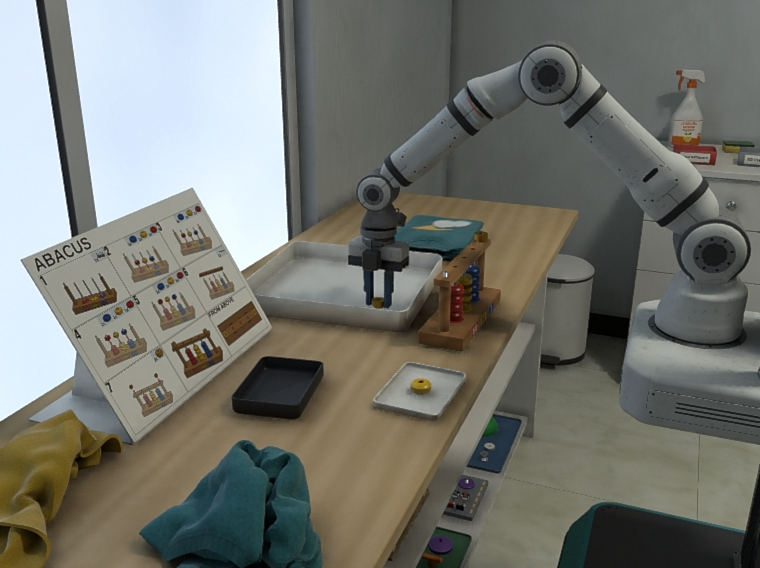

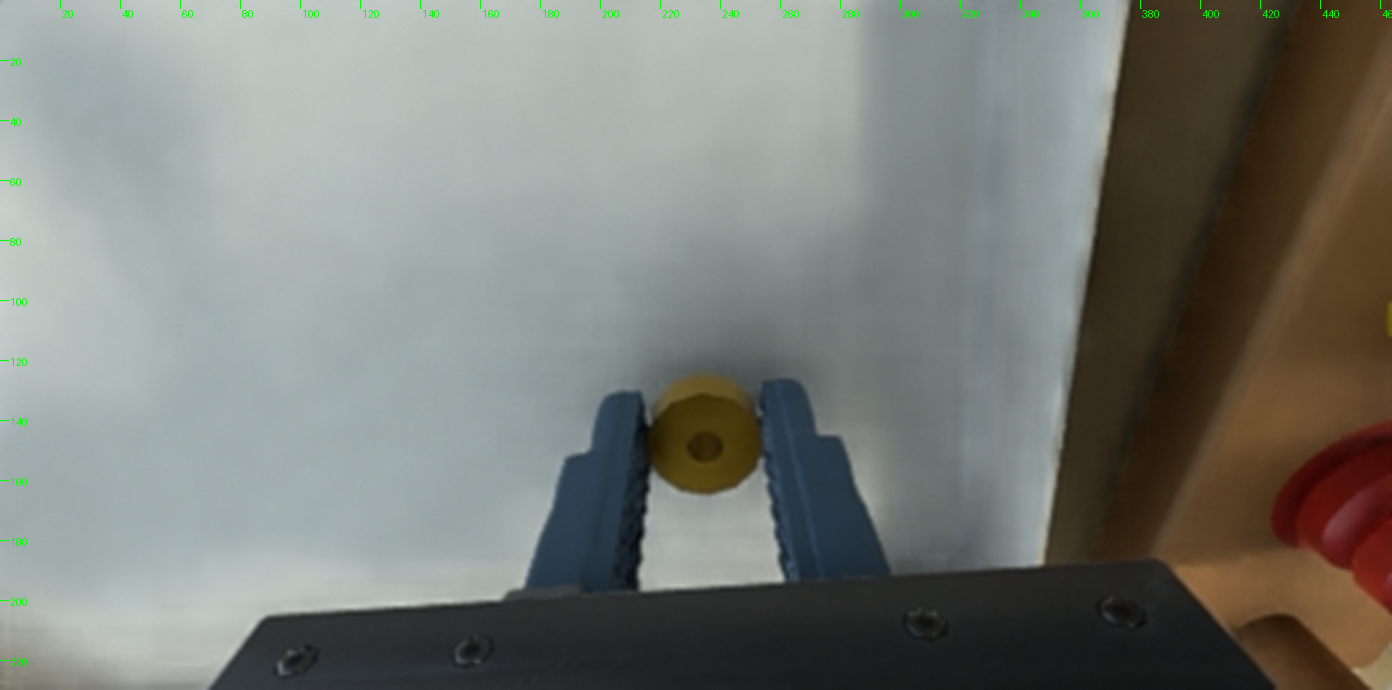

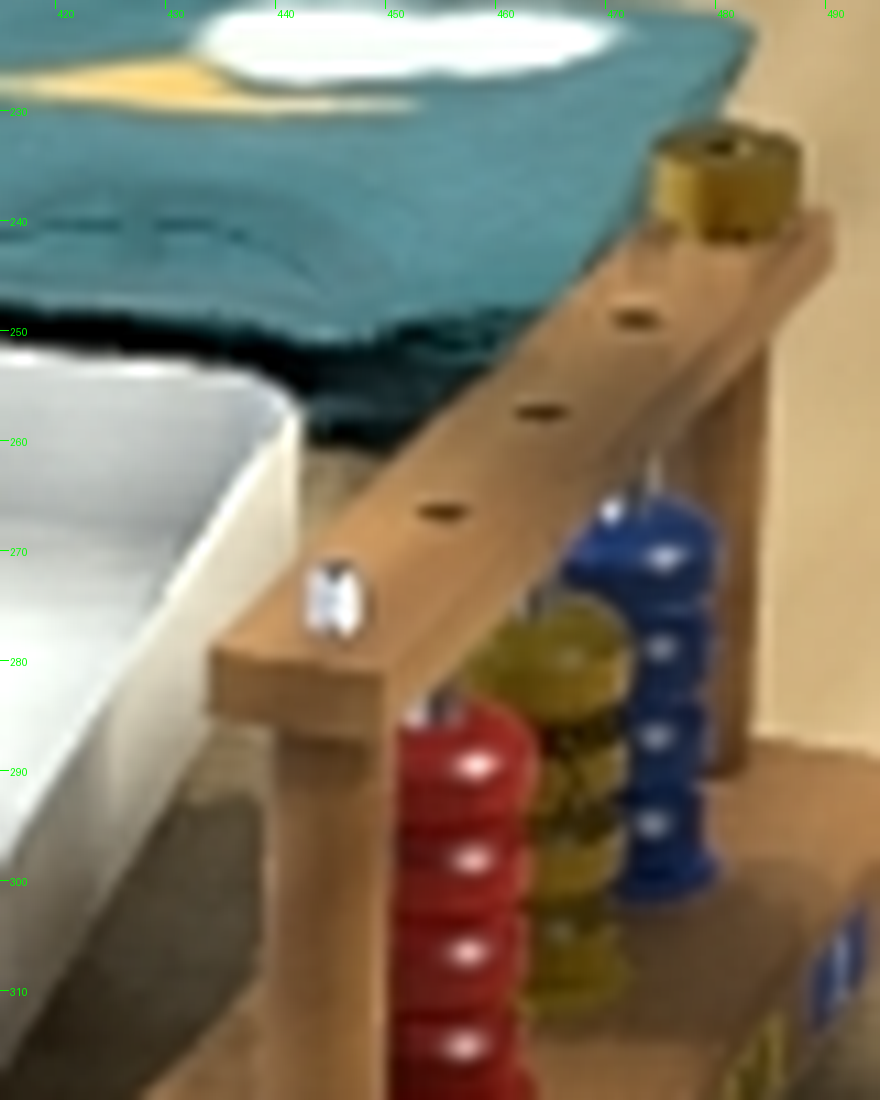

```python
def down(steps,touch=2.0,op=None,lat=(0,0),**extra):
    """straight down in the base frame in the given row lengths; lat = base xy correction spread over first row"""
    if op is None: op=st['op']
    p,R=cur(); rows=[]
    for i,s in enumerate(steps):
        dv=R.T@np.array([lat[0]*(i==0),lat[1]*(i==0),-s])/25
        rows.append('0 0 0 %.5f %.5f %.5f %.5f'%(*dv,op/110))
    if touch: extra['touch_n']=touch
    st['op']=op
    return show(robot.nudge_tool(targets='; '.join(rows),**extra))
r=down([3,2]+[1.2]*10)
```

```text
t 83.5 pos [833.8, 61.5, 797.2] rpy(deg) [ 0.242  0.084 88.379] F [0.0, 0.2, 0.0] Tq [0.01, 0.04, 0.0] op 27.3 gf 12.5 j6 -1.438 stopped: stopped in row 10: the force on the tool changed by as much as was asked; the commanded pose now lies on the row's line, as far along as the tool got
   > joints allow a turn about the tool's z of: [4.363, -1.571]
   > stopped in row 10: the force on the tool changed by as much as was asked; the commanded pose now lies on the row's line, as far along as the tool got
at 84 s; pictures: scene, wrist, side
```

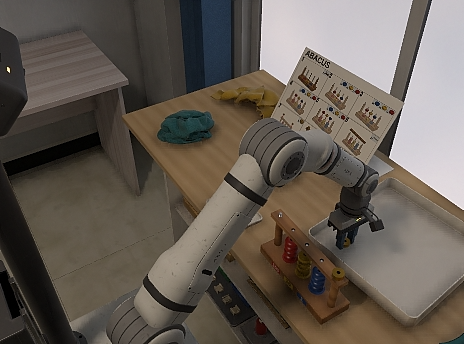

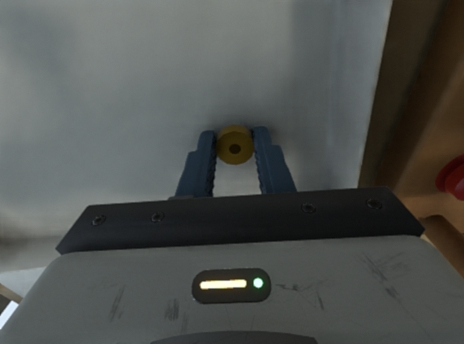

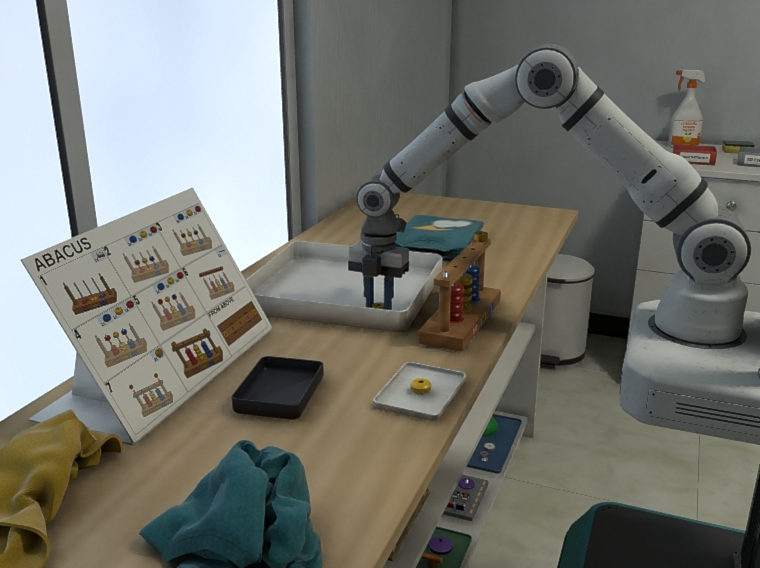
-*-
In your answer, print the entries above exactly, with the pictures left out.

```python
def down(steps,touch=2.0,op=None,lat=(0,0),**extra):
    """straight down in the base frame in the given row lengths; lat = base xy correction spread over first row"""
    if op is None: op=st['op']
    p,R=cur(); rows=[]
    for i,s in enumerate(steps):
        dv=R.T@np.array([lat[0]*(i==0),lat[1]*(i==0),-s])/25
        rows.append('0 0 0 %.5f %.5f %.5f %.5f'%(*dv,op/110))
    if touch: extra['touch_n']=touch
    st['op']=op
    return show(robot.nudge_tool(targets='; '.join(rows),**extra))
r=down([3,2]+[1.2]*10)
```

```text
t 83.5 pos [833.8, 61.5, 797.2] rpy(deg) [ 0.242  0.084 88.379] F [0.0, 0.2, 0.0] Tq [0.01, 0.04, 0.0] op 27.3 gf 12.5 j6 -1.438 stopped: stopped in row 10: the force on the tool changed by as much as was asked; the commanded pose now lies on the row's line, as far along as the tool got
   > joints allow a turn about the tool's z of: [4.363, -1.571]
   > stopped in row 10: the force on the tool changed by as much as was asked; the commanded pose now lies on the row's line, as far along as the tool got
at 84 s; pictures: scene, wrist, side
```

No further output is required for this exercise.